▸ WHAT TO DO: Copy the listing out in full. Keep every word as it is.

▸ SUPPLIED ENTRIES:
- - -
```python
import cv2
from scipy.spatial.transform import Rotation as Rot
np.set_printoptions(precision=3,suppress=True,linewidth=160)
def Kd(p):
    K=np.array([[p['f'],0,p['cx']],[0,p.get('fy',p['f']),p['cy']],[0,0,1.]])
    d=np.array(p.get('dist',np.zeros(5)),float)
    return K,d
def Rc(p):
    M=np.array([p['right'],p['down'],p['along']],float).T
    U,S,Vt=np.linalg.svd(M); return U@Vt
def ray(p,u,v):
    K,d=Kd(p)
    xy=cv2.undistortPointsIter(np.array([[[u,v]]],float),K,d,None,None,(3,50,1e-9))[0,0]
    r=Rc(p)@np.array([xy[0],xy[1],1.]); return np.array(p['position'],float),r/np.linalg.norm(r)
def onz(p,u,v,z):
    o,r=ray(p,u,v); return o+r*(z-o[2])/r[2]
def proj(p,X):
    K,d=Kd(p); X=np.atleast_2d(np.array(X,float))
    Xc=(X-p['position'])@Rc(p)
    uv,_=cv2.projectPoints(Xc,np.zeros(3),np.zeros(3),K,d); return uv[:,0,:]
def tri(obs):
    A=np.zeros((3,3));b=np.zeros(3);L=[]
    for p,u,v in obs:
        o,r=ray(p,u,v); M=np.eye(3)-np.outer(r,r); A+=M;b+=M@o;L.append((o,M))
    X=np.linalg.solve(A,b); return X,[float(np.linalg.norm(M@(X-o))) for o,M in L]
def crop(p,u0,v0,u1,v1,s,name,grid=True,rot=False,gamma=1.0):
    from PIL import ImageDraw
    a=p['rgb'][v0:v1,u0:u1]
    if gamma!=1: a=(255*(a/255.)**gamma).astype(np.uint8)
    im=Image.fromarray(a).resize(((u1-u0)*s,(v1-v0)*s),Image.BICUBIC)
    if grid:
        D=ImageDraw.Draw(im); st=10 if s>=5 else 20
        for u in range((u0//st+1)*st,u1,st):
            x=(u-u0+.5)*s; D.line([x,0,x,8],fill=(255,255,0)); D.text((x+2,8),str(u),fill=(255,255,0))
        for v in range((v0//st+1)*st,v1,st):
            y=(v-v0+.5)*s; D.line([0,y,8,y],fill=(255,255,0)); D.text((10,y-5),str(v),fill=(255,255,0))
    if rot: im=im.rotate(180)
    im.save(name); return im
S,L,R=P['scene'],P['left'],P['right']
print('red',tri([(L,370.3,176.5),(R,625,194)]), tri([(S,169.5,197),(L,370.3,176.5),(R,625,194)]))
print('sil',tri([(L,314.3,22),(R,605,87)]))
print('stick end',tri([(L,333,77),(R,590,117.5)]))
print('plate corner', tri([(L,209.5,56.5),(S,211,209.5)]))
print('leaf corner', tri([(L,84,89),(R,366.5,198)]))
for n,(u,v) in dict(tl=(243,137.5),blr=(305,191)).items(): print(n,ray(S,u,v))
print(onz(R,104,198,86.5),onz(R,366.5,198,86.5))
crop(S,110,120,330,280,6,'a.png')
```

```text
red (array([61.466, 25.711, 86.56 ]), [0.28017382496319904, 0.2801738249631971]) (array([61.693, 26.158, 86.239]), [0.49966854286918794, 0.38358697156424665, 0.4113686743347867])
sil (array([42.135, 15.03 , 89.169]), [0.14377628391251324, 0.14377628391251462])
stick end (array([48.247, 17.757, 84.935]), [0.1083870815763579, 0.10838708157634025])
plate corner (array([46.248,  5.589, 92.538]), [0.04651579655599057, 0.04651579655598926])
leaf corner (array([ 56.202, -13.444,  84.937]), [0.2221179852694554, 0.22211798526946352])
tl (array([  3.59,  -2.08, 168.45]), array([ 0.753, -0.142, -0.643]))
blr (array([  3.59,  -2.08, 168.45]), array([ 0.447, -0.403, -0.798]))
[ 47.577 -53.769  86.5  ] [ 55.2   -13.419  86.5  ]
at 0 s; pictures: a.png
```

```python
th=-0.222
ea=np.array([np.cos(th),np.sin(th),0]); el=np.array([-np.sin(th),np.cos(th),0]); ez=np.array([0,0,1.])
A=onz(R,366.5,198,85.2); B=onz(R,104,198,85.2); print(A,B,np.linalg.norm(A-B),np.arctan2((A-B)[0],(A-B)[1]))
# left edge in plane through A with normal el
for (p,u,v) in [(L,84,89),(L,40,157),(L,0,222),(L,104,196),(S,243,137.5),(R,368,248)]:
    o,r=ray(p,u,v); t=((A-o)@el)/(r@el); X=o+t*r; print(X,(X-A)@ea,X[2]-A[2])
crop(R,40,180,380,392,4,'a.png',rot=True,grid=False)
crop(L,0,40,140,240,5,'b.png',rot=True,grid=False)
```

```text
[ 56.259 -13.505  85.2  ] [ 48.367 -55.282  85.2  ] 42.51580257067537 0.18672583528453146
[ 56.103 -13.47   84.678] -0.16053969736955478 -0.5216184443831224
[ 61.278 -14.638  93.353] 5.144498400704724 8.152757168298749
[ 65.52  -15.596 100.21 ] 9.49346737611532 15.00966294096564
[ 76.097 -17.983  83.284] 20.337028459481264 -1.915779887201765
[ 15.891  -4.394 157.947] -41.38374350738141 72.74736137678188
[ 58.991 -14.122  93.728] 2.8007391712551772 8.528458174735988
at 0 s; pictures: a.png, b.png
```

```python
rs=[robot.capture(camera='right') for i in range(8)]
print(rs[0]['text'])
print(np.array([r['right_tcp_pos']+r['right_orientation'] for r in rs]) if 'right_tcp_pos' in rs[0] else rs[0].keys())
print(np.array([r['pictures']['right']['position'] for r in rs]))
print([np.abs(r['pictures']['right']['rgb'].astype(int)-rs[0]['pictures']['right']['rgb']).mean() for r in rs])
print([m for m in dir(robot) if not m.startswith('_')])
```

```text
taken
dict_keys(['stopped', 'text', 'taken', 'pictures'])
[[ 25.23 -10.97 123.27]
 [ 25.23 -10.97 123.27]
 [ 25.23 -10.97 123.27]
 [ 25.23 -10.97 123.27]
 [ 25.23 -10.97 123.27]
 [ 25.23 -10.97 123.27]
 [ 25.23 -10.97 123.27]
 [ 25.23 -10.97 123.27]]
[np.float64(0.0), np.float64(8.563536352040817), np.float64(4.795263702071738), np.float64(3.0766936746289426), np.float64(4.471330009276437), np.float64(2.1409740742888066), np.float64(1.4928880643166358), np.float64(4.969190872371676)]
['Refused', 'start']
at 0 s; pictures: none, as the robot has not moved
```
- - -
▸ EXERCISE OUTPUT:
```python
import cv2
from scipy.spatial.transform import Rotation as Rot
np.set_printoptions(precision=3,suppress=True,linewidth=160)
def Kd(p):
    K=np.array([[p['f'],0,p['cx']],[0,p.get('fy',p['f']),p['cy']],[0,0,1.]])
    d=np.array(p.get('dist',np.zeros(5)),float)
    return K,d
def Rc(p):
    M=np.array([p['right'],p['down'],p['along']],float).T
    U,S,Vt=np.linalg.svd(M); return U@Vt
def ray(p,u,v):
    K,d=Kd(p)
    xy=cv2.undistortPointsIter(np.array([[[u,v]]],float),K,d,None,None,(3,50,1e-9))[0,0]
    r=Rc(p)@np.array([xy[0],xy[1],1.]); return np.array(p['position'],float),r/np.linalg.norm(r)
def onz(p,u,v,z):
    o,r=ray(p,u,v); return o+r*(z-o[2])/r[2]
def proj(p,X):
    K,d=Kd(p); X=np.atleast_2d(np.array(X,float))
    Xc=(X-p['position'])@Rc(p)
    uv,_=cv2.projectPoints(Xc,np.zeros(3),np.zeros(3),K,d); return uv[:,0,:]
def tri(obs):
    A=np.zeros((3,3));b=np.zeros(3);L=[]
    for p,u,v in obs:
        o,r=ray(p,u,v); M=np.eye(3)-np.outer(r,r); A+=M;b+=M@o;L.append((o,M))
    X=np.linalg.solve(A,b); return X,[float(np.linalg.norm(M@(X-o))) for o,M in L]
def crop(p,u0,v0,u1,v1,s,name,grid=True,rot=False,gamma=1.0):
    from PIL import ImageDraw
    a=p['rgb'][v0:v1,u0:u1]
    if gamma!=1: a=(255*(a/255.)**gamma).astype(np.uint8)
    im=Image.fromarray(a).resize(((u1-u0)*s,(v1-v0)*s),Image.BICUBIC)
    if grid:
        D=ImageDraw.Draw(im); st=10 if s>=5 else 20
        for u in range((u0//st+1)*st,u1,st):
            x=(u-u0+.5)*s; D.line([x,0,x,8],fill=(255,255,0)); D.text((x+2,8),str(u),fill=(255,255,0))
        for v in range((v0//st+1)*st,v1,st):
            y=(v-v0+.5)*s; D.line([0,y,8,y],fill=(255,255,0)); D.text((10,y-5),str(v),fill=(255,255,0))
    if rot: im=im.rotate(180)
    im.save(name); return im
S,L,R=P['scene'],P['left'],P['right']
print('red',tri([(L,370.3,176.5),(R,625,194)]), tri([(S,169.5,197),(L,370.3,176.5),(R,625,194)]))
print('sil',tri([(L,314.3,22),(R,605,87)]))
print('stick end',tri([(L,333,77),(R,590,117.5)]))
print('plate corner', tri([(L,209.5,56.5),(S,211,209.5)]))
print('leaf corner', tri([(L,84,89),(R,366.5,198)]))
for n,(u,v) in dict(tl=(243,137.5),blr=(305,191)).items(): print(n,ray(S,u,v))
print(onz(R,104,198,86.5),onz(R,366.5,198,86.5))
crop(S,110,120,330,280,6,'a.png')
```

```text
red (array([61.466, 25.711, 86.56 ]), [0.28017382496319904, 0.2801738249631971]) (array([61.693, 26.158, 86.239]), [0.49966854286918794, 0.38358697156424665, 0.4113686743347867])
sil (array([42.135, 15.03 , 89.169]), [0.14377628391251324, 0.14377628391251462])
stick end (array([48.247, 17.757, 84.935]), [0.1083870815763579, 0.10838708157634025])
plate corner (array([46.248,  5.589, 92.538]), [0.04651579655599057, 0.04651579655598926])
leaf corner (array([ 56.202, -13.444,  84.937]), [0.2221179852694554, 0.22211798526946352])
tl (array([  3.59,  -2.08, 168.45]), array([ 0.753, -0.142, -0.643]))
blr (array([  3.59,  -2.08, 168.45]), array([ 0.447, -0.403, -0.798]))
[ 47.577 -53.769  86.5  ] [ 55.2   -13.419  86.5  ]
at 0 s; pictures: a.png
```

```python
th=-0.222
ea=np.array([np.cos(th),np.sin(th),0]); el=np.array([-np.sin(th),np.cos(th),0]); ez=np.array([0,0,1.])
A=onz(R,366.5,198,85.2); B=onz(R,104,198,85.2); print(A,B,np.linalg.norm(A-B),np.arctan2((A-B)[0],(A-B)[1]))
# left edge in plane through A with normal el
for (p,u,v) in [(L,84,89),(L,40,157),(L,0,222),(L,104,196),(S,243,137.5),(R,368,248)]:
    o,r=ray(p,u,v); t=((A-o)@el)/(r@el); X=o+t*r; print(X,(X-A)@ea,X[2]-A[2])
crop(R,40,180,380,392,4,'a.png',rot=True,grid=False)
crop(L,0,40,140,240,5,'b.png',rot=True,grid=False)
```

```text
[ 56.259 -13.505  85.2  ] [ 48.367 -55.282  85.2  ] 42.51580257067537 0.18672583528453146
[ 56.103 -13.47   84.678] -0.16053969736955478 -0.5216184443831224
[ 61.278 -14.638  93.353] 5.144498400704724 8.152757168298749
[ 65.52  -15.596 100.21 ] 9.49346737611532 15.00966294096564
[ 76.097 -17.983  83.284] 20.337028459481264 -1.915779887201765
[ 15.891  -4.394 157.947] -41.38374350738141 72.74736137678188
[ 58.991 -14.122  93.728] 2.8007391712551772 8.528458174735988
at 0 s; pictures: a.png, b.png
```

```python
rs=[robot.capture(camera='right') for i in range(8)]
print(rs[0]['text'])
print(np.array([r['right_tcp_pos']+r['right_orientation'] for r in rs]) if 'right_tcp_pos' in rs[0] else rs[0].keys())
print(np.array([r['pictures']['right']['position'] for r in rs]))
print([np.abs(r['pictures']['right']['rgb'].astype(int)-rs[0]['pictures']['right']['rgb']).mean() for r in rs])
print([m for m in dir(robot) if not m.startswith('_')])
```

```text
taken
dict_keys(['stopped', 'text', 'taken', 'pictures'])
[[ 25.23 -10.97 123.27]
 [ 25.23 -10.97 123.27]
 [ 25.23 -10.97 123.27]
 [ 25.23 -10.97 123.27]
 [ 25.23 -10.97 123.27]
 [ 25.23 -10.97 123.27]
 [ 25.23 -10.97 123.27]
 [ 25.23 -10.97 123.27]]
[np.float64(0.0), np.float64(8.563536352040817), np.float64(4.795263702071738), np.float64(3.0766936746289426), np.float64(4.471330009276437), np.float64(2.1409740742888066), np.float64(1.4928880643166358), np.float64(4.969190872371676)]
['Refused', 'start']
at 0 s; pictures: none, as the robot has not moved
```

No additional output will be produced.